O investimento na nova estrutura ultrapassa R$ 12 milhões, sendo aproximadamente R$ 4 milhões provenientes da Agência Brasileira de Desenvolvimento Industrial (ABDI), que está vinculada ao Ministério do Desenvolvimento, Indústria, Comércio e Serviços (MDIC). As atividades do laboratório estão previstas para começar em junho de 2026, antes da feira nacional de vinicultura, Expovitis Brasil.
A expectativa é que o laboratório atenda os 56 rótulos associados à Anprovin, incluindo três vinícolas de Goiás: Casa Moura, localizada em Nazário, Quartetto, em Águas Lindas, e Serra das Galés, em Paraúna. Além disso, o laboratório também receberá demandas de outras vinícolas.
Entre as análises que serão realizadas estão exames físico-químicos voltados à certificação e controle de qualidade da produção vinícola. O laboratório fará análises cromatográficas, acompanhamento da maturação e exames de rotina para garantir a segurança, como a detecção de metanol.
““Às vezes, o produtor do Centro-Oeste ou Sudeste perde muito tempo enviando as análises para os laboratórios do Sul — e tempo é dinheiro”, afirmou Ronaldo Triacca, diretor de relações institucionais da Anprovin.”

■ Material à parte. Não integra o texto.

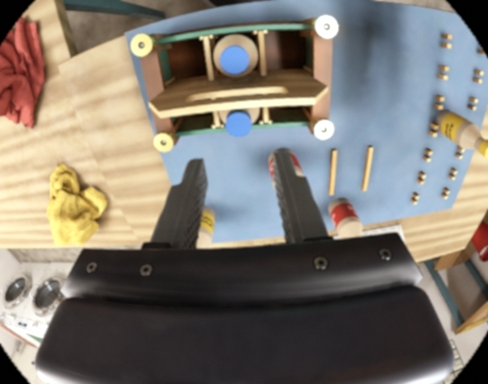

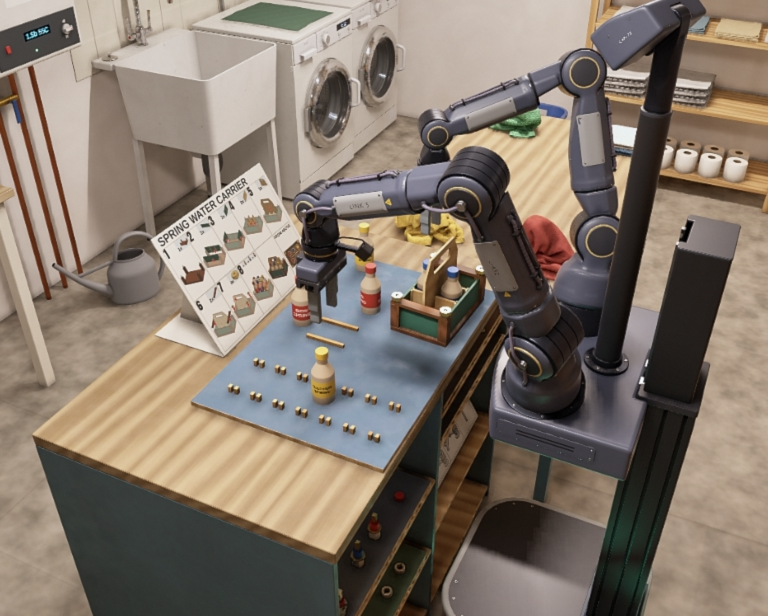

Triacca também destacou que o novo centro deve apoiar a expansão da vitivinicultura fora do eixo tradicional e contribuir para a consolidação dos vinhos de inverno. Ele mencionou que, em uma degustação às cegas, um vinho brasileiro na faixa de R$ 200 pode se destacar em comparação a vinhos internacionais.
A produção da uva Syrah na região do Distrito Federal e Entorno é um dos destaques, com altos índices de polifenóis. A atividade vitivinícola também avança em municípios goianos como Pirenópolis, Cocalzinho de Goiás, Cristalina e Corumbá de Goiás.